The Franklin S. Terry Papers, 1875-1926, consist of correspondence, reports, ledger pages, clippings, publications, postcards, and photographs relating to Terry's personal life, business activities and, principally, his interest in and activities relating to World War I.
The Terry collection has value and importance for a number of areas of inquiry. Series I, Personal Chronological Files, contain materials relating to Terry's youth and schooling in Connecticut, to a series of international trips he took to Germany, Egypt, Italy and the Mediteranean in the early 1900s, and to his great interest in theater, music and opera. Of special interest in this series is material relating to Terry's involvement in amateur publishing in the 1870s and to the social life and customs of relatively well-to-do adolescents during the 1870s and 1880s.
Series II: Vacation Files, contains information about Terry's summer home in Black Mountain, North Carolina, and to outings, skits and other entertainments undertaken by a group of National Electric Lamp Association managers at a private resort, "Association Island."
The general history of World War I is detailed in Series III which consists of a series of carefully mounted publications and clippings (largely from the New York Times) relating to the history and aftermath of that conflict.
Series IV: Nela Fund Files, provides valuable insight into the relationship of Americans, largely from the business and affluent classes, with the allied powers during World War I. The Nela Fund itself represented an effort to extend aid to orphans and families from the business and professional classes of France. Correspondence to and from these families, along with photographs and postcards, form a major segment of the series and provide extraordinary insight into the effects of the war on this portion of the French (and to a limited extent, Belgian and Italian) population. In some instances the materials from a particular family date from 1916 to the mid-1920s. The Nela Fund files also contain correspondence with agencies that administered Nela aid or assisted in its work.

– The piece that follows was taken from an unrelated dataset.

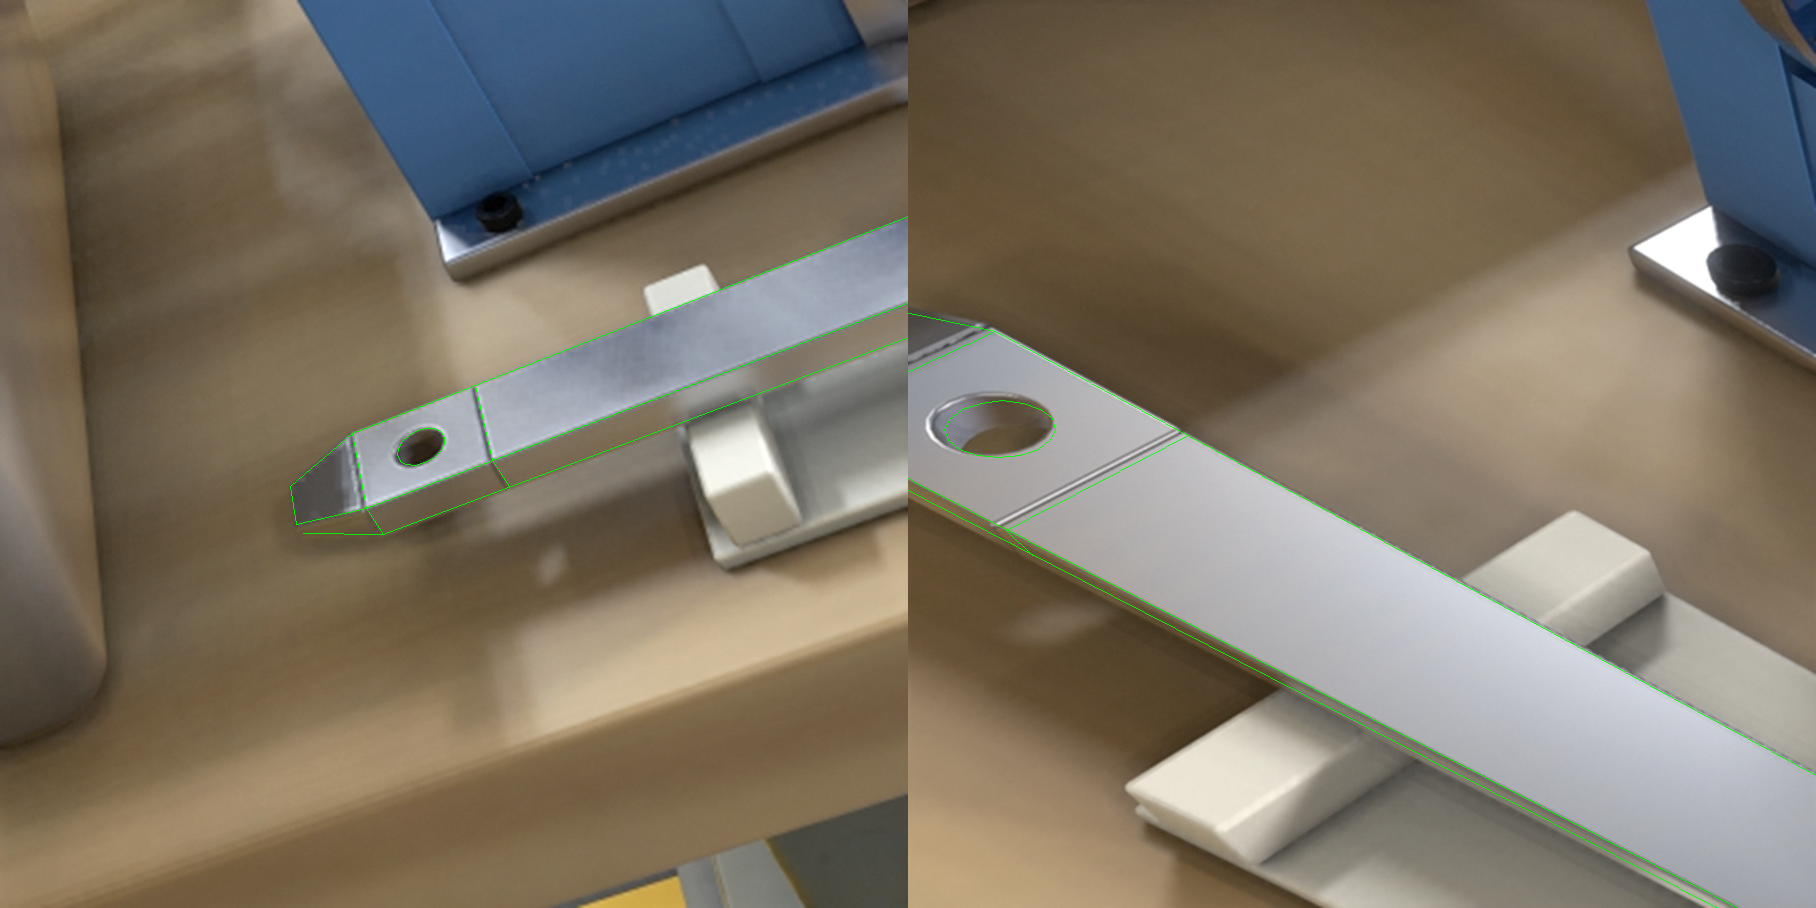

These included the American Ouvroir Fund (of Paris and of New York), the Committee of Hope, Children of the Frontier, the American Red Cross, the Young Men's Christian Association of Cleveland, and the American Relief Clearing House. Other portions of the series detail the administrative work of the Fund and provide information about American donors.
Series V: Terry Miscellaneous Files, relates largely to Terry's business interests and financial holdings It provides information concerning the United States' anti-trust action against General Electric in 1911, the Cities Service Company, and the Peerless Motor Car Company of Cleveland, of which Terry served as a director. Much of the Peerless material relates to Terry's ownership and maintenance of a 1921 Model 56 Peerless automobile.